Maintenance and Repair:
Customer shall keep the Vehicle in good condition and repair during the Term of this Agreement. In addition, and without limiting the foregoing, Customer shall be responsible, during the Term of this Agreement, for any repairs to the Facility to the extent resulting directly from the storage of Customer’s Vehicle therein. If the storage of Customer’s Vehicle at the Facility results in any damage to the Facility or vehicles owned by other customers of Owner during the Term of this Agreement (for example, but not limited to, fuel or oil leaks), Customer shall reimburse Owner for all costs and expenses associated with remedying such damage, within thirty (30) days after Customer’s receipt of written notice of such damage from Owner, together with copies of paid receipts showing the costs associated with remediating such damage. If Customer fails to reimburse Owner for all such costs and expenses within such thirty (30) days period, Owner shall be entitled to pursue any and all remedies it may have at law or in equity, and the total costs and expenses incurred by Owner in connection with the remediation of damages caused to the Facility by Customer’s Vehicle shall accrue interest at a rate equal to eighteen percent (18%) per annum, which shall accrue from the date due through the date of Customer’s reimbursement of all such costs and expenses to Owner.

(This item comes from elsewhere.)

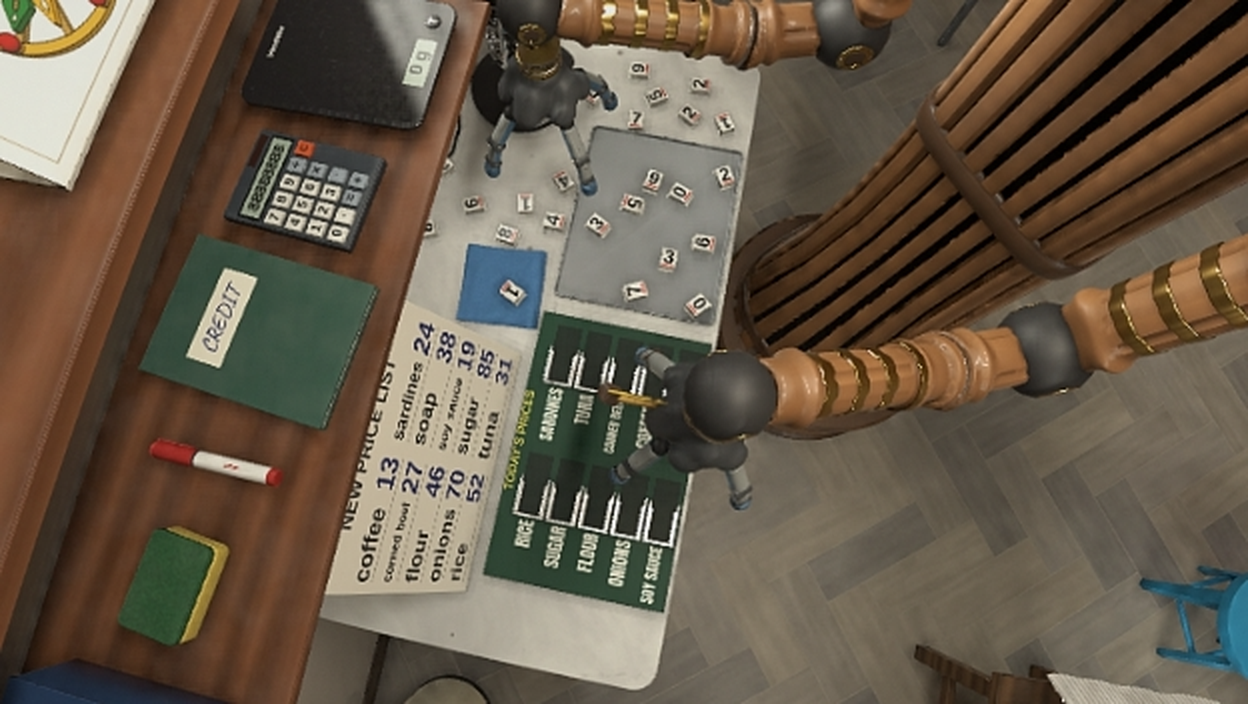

Covenant Against Withholding of Storage Fee:
Notwithstanding any other provisions contained in this Agreement or any extension, modification or renewal hereof, it is understood and agreed that in the event of default in performance of any agreement, condition, or other provisions to be performed by the Owner, or if for any other reason Customer might be entitled to any reimbursement from Owner, in no event shall Customer deduct or withhold any such amount from the storage fee due to Owner pursuant to the terms and conditions hereof.
Acceleration of Fees:
The payment of storage fees in monthly installments as provided herein are solely for the convenience of Customer. Upon Customer’s default in payment of any monthly storage fee, the entire balance of storage fees for the entire Term remaining unpaid shall become due and payable immediately to Owner.
Customer Parking:
Customer shall cause himself/herself, his or her guests, family members, representatives and agents to park only in places designed by Owner for short term/temporary parking as detailed from time to time by Owner. There is no extended or overnight parking outside of the Facility. Owner reserves the right to have towed any vehicle parked in violation of this provision, at Customer’s expense, if Customer fails to park in the designated places after being notified once by Owner of an initial failure in writing.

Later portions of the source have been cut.